Your take-away tips:

  • Consult your doctor for a medical cause.
  • Expand your sexual repertoire.
  • Use sex toys for faster arousal and orgasm.
  • If partnered, communicate what feels good and what doesn’t.
  • If solo, enjoy self-pleasuring often.
  • The more sexually active you are — partnered or solo — the easier it becomes to reach orgasms. 

(This article first appeared on Senior Planet as “Ask Joan: Easier Orgasms” on July 20, 2020.)

7 Comments

  1. betty c. on July 24, 2023 at 6:43 am

    I am 75 and thought my sex life was over after my husband died – we never had sex much anyway like a lot of older couples. I hadn’t had sex in 25 years and never masturbated either. My cousin told me about using the soft end of an electric toothbrush. Nothing much happened. Fortunately I watched a video where a woman explained it takes a female about 20-30 minutes of stimulation to have an orgasm. I was giving up too soon. THANK GOD I found this out. So prepared as directed, extra pillow under hips, plenty of lube and 25 minutes I had the most amazing orgasm I’ve ever had in my life. Bought a “good” clit sucker for even greater orgasms. If you are older and think it’s all over, trust me, it isn’t. Just allow yourself the time…enjoy the experience.

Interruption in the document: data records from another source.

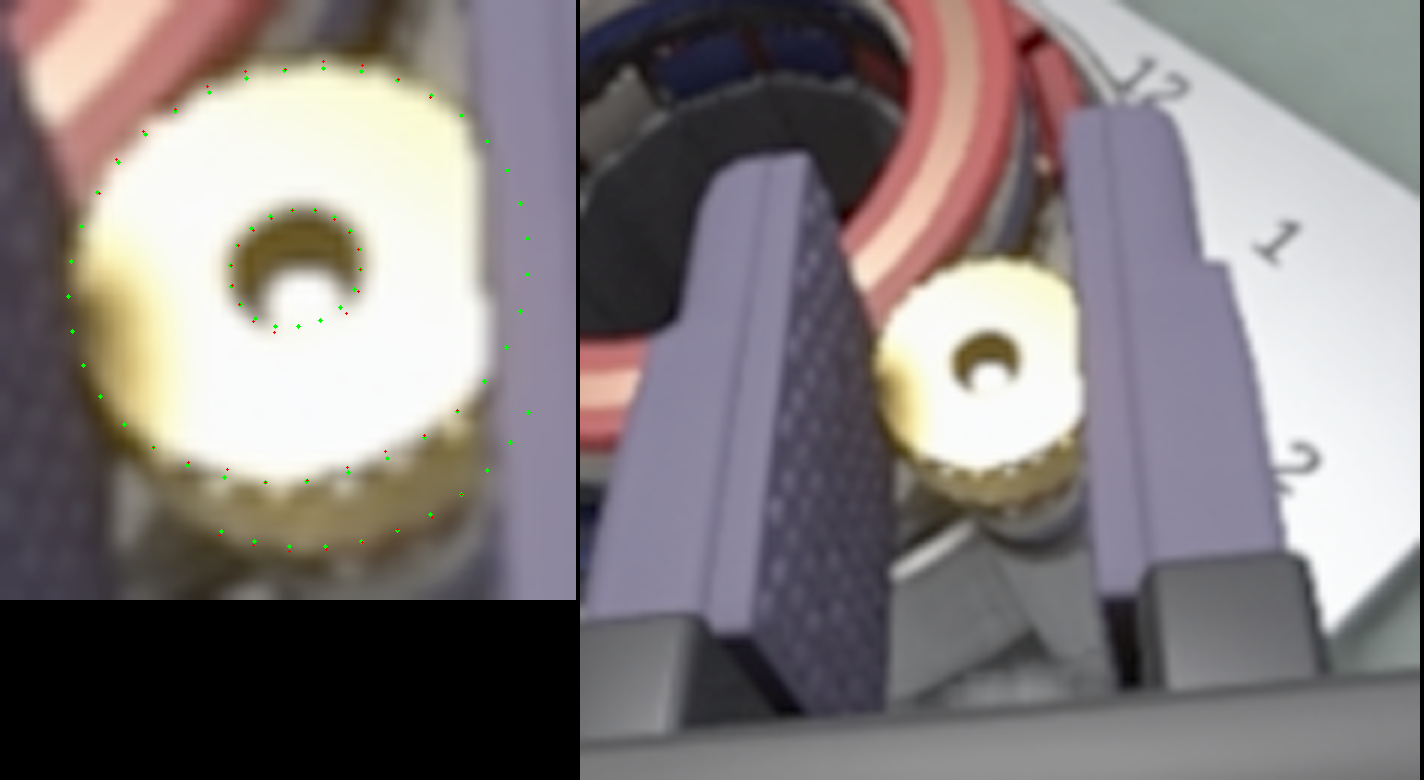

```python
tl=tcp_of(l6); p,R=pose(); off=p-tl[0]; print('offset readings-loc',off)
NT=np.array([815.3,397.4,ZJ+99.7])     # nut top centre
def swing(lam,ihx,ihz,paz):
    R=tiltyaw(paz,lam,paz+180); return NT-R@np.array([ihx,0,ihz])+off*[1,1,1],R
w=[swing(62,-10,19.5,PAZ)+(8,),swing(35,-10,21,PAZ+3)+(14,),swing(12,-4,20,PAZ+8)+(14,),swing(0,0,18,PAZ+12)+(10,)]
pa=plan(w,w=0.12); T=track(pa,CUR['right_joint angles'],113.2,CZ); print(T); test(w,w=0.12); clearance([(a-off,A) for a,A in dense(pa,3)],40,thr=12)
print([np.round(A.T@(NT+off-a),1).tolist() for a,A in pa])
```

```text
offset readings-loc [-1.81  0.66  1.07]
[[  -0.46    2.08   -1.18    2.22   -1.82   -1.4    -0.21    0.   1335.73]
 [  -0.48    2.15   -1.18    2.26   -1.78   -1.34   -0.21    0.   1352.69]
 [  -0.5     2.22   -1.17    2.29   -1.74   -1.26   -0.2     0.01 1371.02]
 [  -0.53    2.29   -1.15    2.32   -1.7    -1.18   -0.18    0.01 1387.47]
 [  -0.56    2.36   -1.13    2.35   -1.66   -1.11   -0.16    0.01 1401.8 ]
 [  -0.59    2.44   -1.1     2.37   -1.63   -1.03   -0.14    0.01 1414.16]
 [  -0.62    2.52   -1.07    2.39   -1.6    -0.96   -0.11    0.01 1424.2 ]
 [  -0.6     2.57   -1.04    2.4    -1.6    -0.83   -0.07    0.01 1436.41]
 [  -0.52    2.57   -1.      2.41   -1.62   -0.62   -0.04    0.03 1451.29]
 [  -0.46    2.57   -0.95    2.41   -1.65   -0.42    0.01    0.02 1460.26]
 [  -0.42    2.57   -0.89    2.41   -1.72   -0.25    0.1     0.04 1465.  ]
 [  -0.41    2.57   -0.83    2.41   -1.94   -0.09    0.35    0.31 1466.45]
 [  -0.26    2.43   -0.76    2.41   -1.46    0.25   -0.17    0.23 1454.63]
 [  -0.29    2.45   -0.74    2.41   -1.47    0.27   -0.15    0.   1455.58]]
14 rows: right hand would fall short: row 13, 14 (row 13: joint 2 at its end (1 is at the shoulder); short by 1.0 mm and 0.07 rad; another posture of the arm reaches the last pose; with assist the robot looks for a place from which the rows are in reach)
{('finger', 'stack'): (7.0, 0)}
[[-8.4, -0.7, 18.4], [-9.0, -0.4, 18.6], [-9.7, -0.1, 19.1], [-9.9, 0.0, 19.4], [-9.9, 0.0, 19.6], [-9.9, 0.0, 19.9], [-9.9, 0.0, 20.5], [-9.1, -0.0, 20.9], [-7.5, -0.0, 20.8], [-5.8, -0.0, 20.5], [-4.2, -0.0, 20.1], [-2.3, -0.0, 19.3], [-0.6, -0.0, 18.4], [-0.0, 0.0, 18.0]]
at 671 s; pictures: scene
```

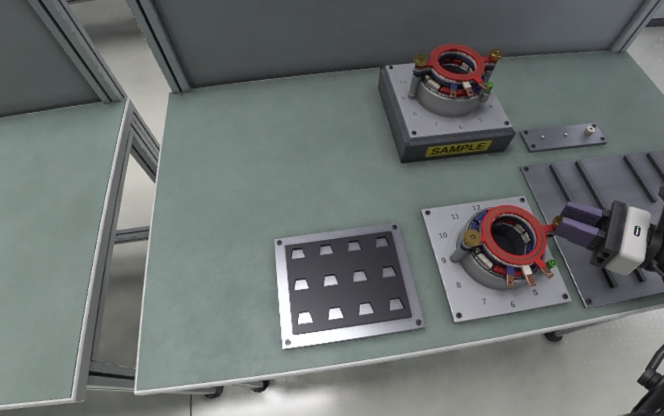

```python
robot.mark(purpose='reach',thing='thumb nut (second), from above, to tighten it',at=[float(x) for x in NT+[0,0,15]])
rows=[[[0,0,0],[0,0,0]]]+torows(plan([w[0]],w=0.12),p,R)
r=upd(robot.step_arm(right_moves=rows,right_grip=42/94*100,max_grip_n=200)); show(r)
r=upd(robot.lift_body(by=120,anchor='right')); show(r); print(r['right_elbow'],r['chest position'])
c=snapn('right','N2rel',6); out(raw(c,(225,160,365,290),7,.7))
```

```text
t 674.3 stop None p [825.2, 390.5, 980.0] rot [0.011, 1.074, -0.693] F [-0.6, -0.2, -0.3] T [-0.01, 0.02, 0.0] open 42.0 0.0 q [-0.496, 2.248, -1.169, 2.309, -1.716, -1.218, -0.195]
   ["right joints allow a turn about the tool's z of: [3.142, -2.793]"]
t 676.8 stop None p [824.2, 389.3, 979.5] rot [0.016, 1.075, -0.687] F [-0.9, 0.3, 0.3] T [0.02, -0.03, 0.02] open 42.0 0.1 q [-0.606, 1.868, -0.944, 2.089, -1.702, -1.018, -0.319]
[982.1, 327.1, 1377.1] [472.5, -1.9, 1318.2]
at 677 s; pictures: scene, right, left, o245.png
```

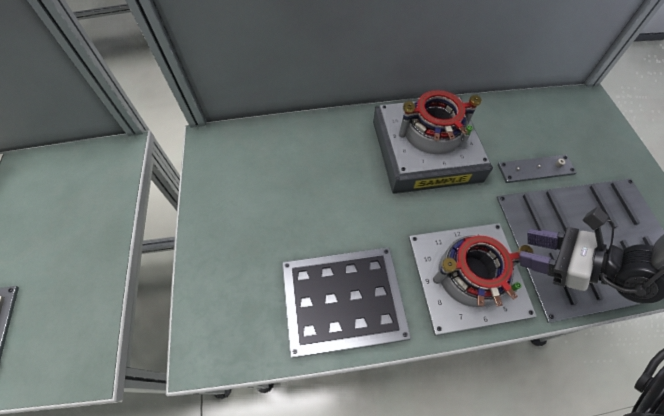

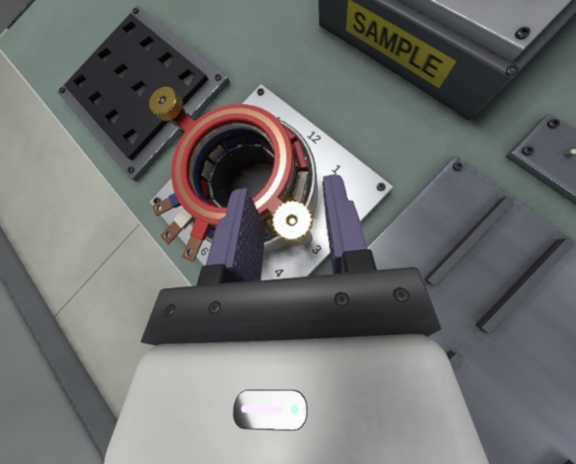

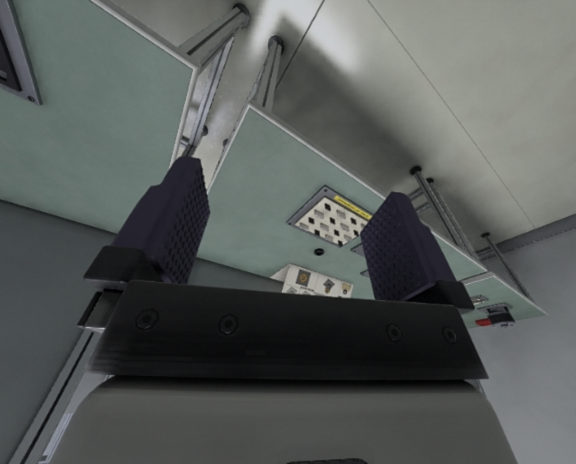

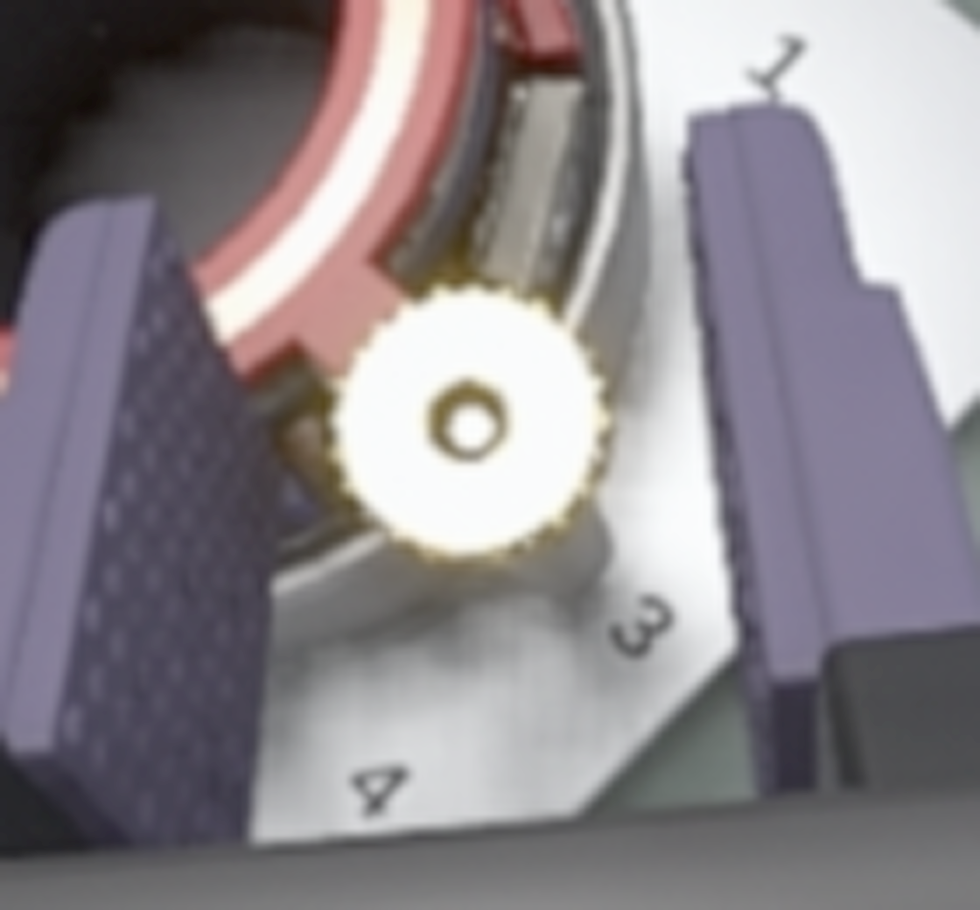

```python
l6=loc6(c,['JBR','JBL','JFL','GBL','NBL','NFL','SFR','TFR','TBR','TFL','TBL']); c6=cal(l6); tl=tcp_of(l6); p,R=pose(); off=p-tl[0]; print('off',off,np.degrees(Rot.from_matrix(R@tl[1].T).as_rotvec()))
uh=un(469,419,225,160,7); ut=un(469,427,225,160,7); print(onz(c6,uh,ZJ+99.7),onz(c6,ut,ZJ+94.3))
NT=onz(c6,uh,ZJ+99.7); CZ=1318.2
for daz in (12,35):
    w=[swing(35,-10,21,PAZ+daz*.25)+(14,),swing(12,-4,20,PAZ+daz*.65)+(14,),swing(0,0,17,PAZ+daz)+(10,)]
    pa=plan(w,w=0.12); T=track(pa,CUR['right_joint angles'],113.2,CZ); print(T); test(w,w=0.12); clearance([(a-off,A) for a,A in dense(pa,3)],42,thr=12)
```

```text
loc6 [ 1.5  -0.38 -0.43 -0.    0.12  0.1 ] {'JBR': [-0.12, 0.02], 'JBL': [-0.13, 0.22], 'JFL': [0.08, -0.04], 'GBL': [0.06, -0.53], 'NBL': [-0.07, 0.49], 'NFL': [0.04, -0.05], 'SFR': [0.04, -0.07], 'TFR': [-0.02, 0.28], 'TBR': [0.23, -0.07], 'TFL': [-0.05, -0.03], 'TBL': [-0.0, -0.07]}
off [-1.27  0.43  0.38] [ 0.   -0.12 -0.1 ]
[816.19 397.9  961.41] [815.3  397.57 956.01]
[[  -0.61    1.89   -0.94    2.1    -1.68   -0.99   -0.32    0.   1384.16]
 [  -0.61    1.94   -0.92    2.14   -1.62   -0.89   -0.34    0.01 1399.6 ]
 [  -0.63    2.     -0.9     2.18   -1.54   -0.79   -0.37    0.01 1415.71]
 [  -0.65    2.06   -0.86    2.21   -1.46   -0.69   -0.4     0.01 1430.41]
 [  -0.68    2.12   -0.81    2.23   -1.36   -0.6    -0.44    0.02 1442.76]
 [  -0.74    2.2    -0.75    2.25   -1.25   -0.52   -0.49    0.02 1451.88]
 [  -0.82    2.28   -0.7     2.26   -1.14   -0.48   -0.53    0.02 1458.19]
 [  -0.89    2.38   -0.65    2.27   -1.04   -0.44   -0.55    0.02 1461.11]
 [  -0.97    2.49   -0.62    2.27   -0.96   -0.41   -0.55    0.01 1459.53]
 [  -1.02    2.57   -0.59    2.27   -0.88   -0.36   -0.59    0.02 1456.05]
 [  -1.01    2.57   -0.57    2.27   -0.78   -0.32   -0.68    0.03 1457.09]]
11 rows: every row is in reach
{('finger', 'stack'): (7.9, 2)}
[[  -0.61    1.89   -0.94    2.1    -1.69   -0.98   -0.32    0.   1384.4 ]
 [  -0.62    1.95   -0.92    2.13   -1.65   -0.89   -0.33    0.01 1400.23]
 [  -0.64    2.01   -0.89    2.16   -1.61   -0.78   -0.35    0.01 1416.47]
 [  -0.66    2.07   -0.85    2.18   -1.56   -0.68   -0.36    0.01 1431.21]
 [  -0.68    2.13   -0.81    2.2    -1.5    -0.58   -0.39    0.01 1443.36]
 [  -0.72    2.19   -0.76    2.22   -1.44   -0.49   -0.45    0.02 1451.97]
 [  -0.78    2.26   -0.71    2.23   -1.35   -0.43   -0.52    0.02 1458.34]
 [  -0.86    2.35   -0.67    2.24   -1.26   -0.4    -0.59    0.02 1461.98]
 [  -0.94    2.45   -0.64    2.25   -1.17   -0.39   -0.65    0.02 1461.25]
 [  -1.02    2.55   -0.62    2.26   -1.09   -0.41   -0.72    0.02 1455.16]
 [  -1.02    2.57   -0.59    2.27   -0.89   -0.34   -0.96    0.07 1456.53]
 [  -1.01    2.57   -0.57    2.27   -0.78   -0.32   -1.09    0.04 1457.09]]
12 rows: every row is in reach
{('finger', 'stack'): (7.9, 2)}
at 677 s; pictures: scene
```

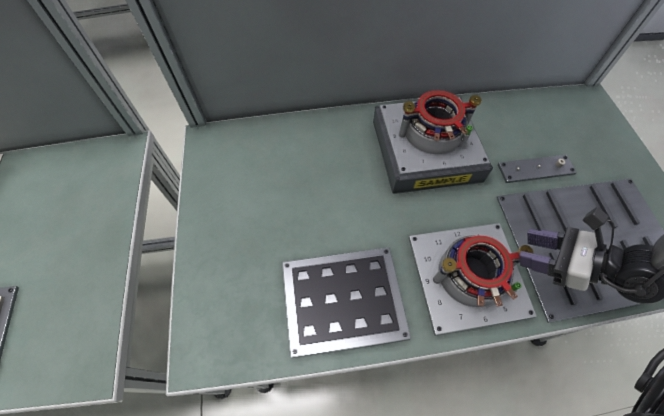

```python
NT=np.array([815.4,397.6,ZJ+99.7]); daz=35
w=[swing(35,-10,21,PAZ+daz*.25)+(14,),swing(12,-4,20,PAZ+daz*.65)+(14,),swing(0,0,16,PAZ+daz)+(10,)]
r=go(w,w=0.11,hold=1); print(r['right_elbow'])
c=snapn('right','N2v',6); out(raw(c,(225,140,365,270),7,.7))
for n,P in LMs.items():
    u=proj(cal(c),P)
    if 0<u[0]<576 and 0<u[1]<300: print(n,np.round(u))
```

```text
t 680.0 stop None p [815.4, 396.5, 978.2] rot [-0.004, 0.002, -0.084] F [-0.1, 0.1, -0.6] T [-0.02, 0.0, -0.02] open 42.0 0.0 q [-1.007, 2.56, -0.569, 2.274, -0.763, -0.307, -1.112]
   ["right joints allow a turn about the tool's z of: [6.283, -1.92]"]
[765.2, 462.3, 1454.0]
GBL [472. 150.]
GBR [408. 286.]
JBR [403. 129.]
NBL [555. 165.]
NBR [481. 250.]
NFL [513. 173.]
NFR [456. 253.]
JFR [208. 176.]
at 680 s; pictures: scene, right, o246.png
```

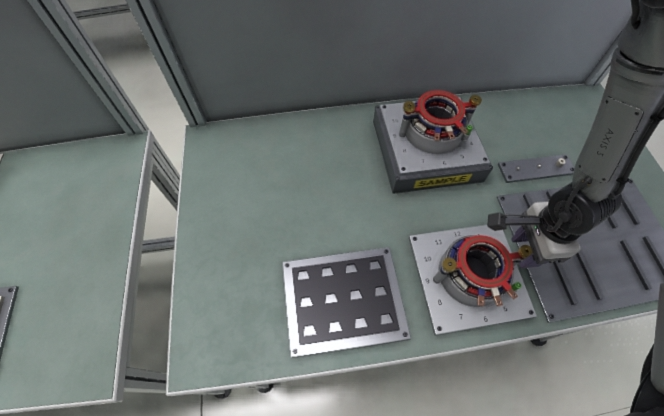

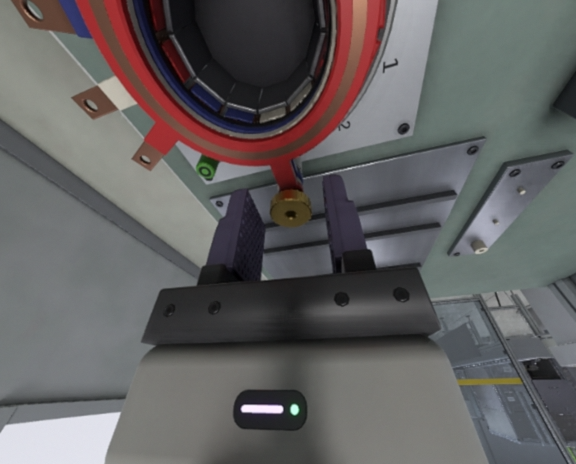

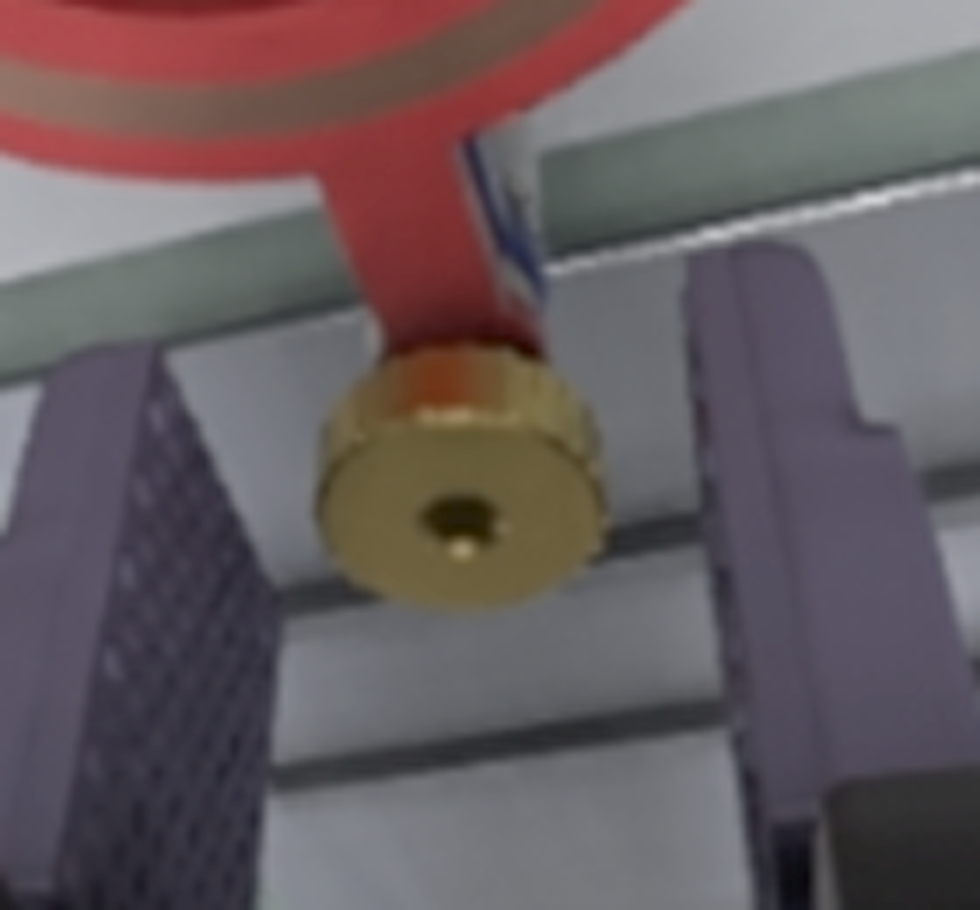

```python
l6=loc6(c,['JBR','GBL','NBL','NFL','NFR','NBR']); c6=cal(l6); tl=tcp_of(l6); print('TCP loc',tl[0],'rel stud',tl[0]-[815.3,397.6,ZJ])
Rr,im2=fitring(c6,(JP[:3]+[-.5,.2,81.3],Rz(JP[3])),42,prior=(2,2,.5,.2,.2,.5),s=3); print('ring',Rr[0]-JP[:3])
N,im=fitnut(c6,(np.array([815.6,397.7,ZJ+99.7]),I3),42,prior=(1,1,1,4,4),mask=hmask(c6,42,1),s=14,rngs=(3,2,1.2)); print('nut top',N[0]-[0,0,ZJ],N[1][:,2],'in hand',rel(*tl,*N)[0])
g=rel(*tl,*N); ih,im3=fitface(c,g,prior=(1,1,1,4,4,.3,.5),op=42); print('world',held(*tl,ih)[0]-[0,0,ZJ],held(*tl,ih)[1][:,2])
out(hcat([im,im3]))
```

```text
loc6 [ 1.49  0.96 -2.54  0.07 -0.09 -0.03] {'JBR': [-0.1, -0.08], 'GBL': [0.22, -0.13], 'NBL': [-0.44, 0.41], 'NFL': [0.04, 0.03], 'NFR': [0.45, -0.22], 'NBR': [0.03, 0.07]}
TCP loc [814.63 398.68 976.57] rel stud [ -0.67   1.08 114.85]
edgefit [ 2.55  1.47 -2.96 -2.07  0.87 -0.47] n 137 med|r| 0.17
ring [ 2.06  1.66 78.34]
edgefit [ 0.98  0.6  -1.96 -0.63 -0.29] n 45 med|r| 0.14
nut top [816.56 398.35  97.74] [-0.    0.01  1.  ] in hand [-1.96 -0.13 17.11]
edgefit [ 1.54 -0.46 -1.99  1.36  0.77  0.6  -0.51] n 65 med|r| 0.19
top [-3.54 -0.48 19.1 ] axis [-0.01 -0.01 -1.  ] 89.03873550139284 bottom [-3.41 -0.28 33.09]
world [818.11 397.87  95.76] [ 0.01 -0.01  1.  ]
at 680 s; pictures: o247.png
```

    • Joanne on August 5, 2023 at 10:19 pm

      Like you, betty c., I had no idea until about 4-5 years ago how long it took a woman to be aroused. I am 67, and nobody ever told me how much erectile tissue a woman has, and where it is, and that’s why it takes longer for her to become aroused. Sure, everyone always said that women took longer, but a LOT of men think it’s just because women don’t like sex! Well, they’re wrong, as far as I’m concerned. When I look back at the sex I had in my 20s, 30s, and 40s… it’s a wonder I like sex at all.
      My husband fingers me for a few minutes and thinks I ought to have an orgasm from that. When I tell him I need longer, he gets frustrated and then I lose any arousal I had. I haven’t had a good orgasm with him in months. Probably over a year now, since he doesn’t perform oral on me anymore. I didn’t used to take as long, but honestly, he used to do way more foreplay, and he used to give me oral sometimes. I take the best physical feelings and just try to appreciate that, but that doesn’t do much. So, I got several vibrators, and fantasize and take my time, and wow, what incredible orgasms!

  2. Ann on July 16, 2023 at 3:54 pm

    I am a 66 yr old woman, and for me, daydreaming or fantasizing are the ways to get on the road to an orgasm. For me, I think about a man I was really, really attracted to in the past. Nothing ever happened because he was married, but boy, was I ever attracted to him! I concoct a story in my mind about the two of use getting together, and go through all things we would do. Meeting, touching, talking, our first kiss, spending time together, more kissing (in great detail!), and onward, through holding, touching, and making love. I just weave the whole story in my mind. I had never done this until the last couple of years. The mind is your primary sexual organ, after all, and for me, these fantasies get me incredibly aroused. I can have an orgasm doing this, with almost no touching. Sometimes I will caress myself the way he would do in my fantasy, but usually I just dream… It’s absolutely amazing how powerful this is. (oh yes, I also use a vibrator…)

    • Joan Price on July 16, 2023 at 3:58 pm

      Yes, fantasy is powerful! The brain is our primary sex organ, as you say!

  3. Ray on July 2, 2023 at 11:26 am

    I find that watching porn helps whether solo or partnered. My late husband and I watched together. It gets the juices flowing even before foreplay begins. The more aroused you are, the easier it is to reach orgasm.

  4. Leland Spring on January 13, 2023 at 9:43 am

    Men can have the same problem, I am one of them.

  5. Carol Nicholson on November 22, 2022 at 9:39 am

    I found the hand held shower massager head is the most effective & fastest way to orgasm. Just find the right speed & pressure, gently lift your labia to expose the clitoris & wow!